Ni siquiera con Menem y Cavallo,
que cumplieron con todos los mandamientos que la Biblia del empresariado
fugador exige para entrar en el Paraíso del nuevo orden económico mundial,
estos trajeron los dólares que atesoraban afuera. El famoso "boom de
inversión" de los '90 se basó en la privatización de empresas estatales y
en la toma de créditos en dólares, que todavía hoy se siguen pagando en formato
de deuda estatizada.
El egoísmo forma parte del instinto
capitalista básico. Pero aun dentro del sistema global, parte de la diferencia
entre las naciones que se desarrollan y crecen y las sociedades fallidas que no
lo hacen, reside en la autopercepción que sus propias élites tienen de sí
mismas. Las que no pueden sustraerse de la glotonería y la rapiña, crean países
irresueltos. Las que suponen que su lugar de poder deviene de algún
destino trascendente, construyen naciones, y en esto, como casi en todo, el
tamaño es lo de menos. Nuestra élite adolece de ese sentido de misión
histórica. Está en la eterna fuga hacia el pasado. Porque si la Argentina no
tuviera Estado democrático, y todo dependiese del derrame por goteo propuesto
por sus mandamases tradicionales, seguiríamos viviendo en el Siglo XIX. Con eso
no alcanza, y el problema es que a los profugadores de la soja atada no se les
ocurre ninguna otra cosa como país que replicar una estancia rural a escala
gigante. Que venda materia prima y coloque ganancias afuera, lejos de la
peonada. Cuando el Estado moderno interviene en esa renta extraordinaria, la
distribuye y genera industria, clase media, protección social y sentido
integral de Nación, entonces sus administradores eventuales dejan de ser útiles
y se vuelven odiosos y descartables.
La sensación es que el país
siempre está parado en el mismo lugar. Con ciclos en los que avanza y prospera,
y otros en lo que debe replegarse porque el Estado, cuando desobedece el
mandato de los dueños del poder y del dinero local, entra en su fase de
inestabilidad y con él todas las variables de la economía. Esto no es
literalmente cierto: todo avance deja una secuela, una semilla donde anida el
futuro. Pero la reacción de muchos, con estos cíclicos tropiezos, es
parapetarse en una idea fija que dice que no hay destino colectivo posible, y
que el refugio del trabajo y el esfuerzo individual es una moneda extranjera,
usada por la élite en fuga y que ofrece certezas que por acá no abundan. Aunque
pueda ser moralmente puesta en cuestión (hay argentinos beneficiados con
subsidios a la luz y el gas, y con el ahorro acumulado que eso les genera
increíblemente reciben autorización de la AFIP para atesorar en divisa
extranjera), es una lógica blindada, impenetrable, el síntoma en pequeña dosis
de un malestar cultural de otra envergadura que escapa incluso de la coyuntura.
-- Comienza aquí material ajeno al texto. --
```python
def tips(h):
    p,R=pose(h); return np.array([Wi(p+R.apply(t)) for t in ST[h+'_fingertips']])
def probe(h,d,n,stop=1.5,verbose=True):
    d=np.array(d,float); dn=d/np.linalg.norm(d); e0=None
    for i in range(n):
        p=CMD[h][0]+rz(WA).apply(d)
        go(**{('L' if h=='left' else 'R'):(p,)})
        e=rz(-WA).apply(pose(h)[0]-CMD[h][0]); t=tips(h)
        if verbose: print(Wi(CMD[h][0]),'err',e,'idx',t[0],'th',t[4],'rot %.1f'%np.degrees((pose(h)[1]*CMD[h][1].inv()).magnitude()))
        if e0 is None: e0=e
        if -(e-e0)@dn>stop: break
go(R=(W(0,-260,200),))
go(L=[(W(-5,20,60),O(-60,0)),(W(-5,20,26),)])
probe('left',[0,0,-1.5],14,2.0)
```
No es solamente la inflación, que existe. Es principalmente la baja densidad
que el sentido de Nación tiene entre nosotros, porque esta es una idea huérfana
de élite empresaria dirigente, salvo cuando el Estado –y no cualquier Estado,
sino uno que contemple los intereses nacionales y populares–, ocupa ese lugar
vacante y lidia con los especuladores. La moneda nacional tiene esta debilidad
congénita, es insuficientemente apreciada porque lo nacional tiene valor escaso
para los dueños del poder y del dinero. No es por abrumar con Juan José
Hernández Arregui, acusado de anacrónico por la inteligencia que jamás lo leyó.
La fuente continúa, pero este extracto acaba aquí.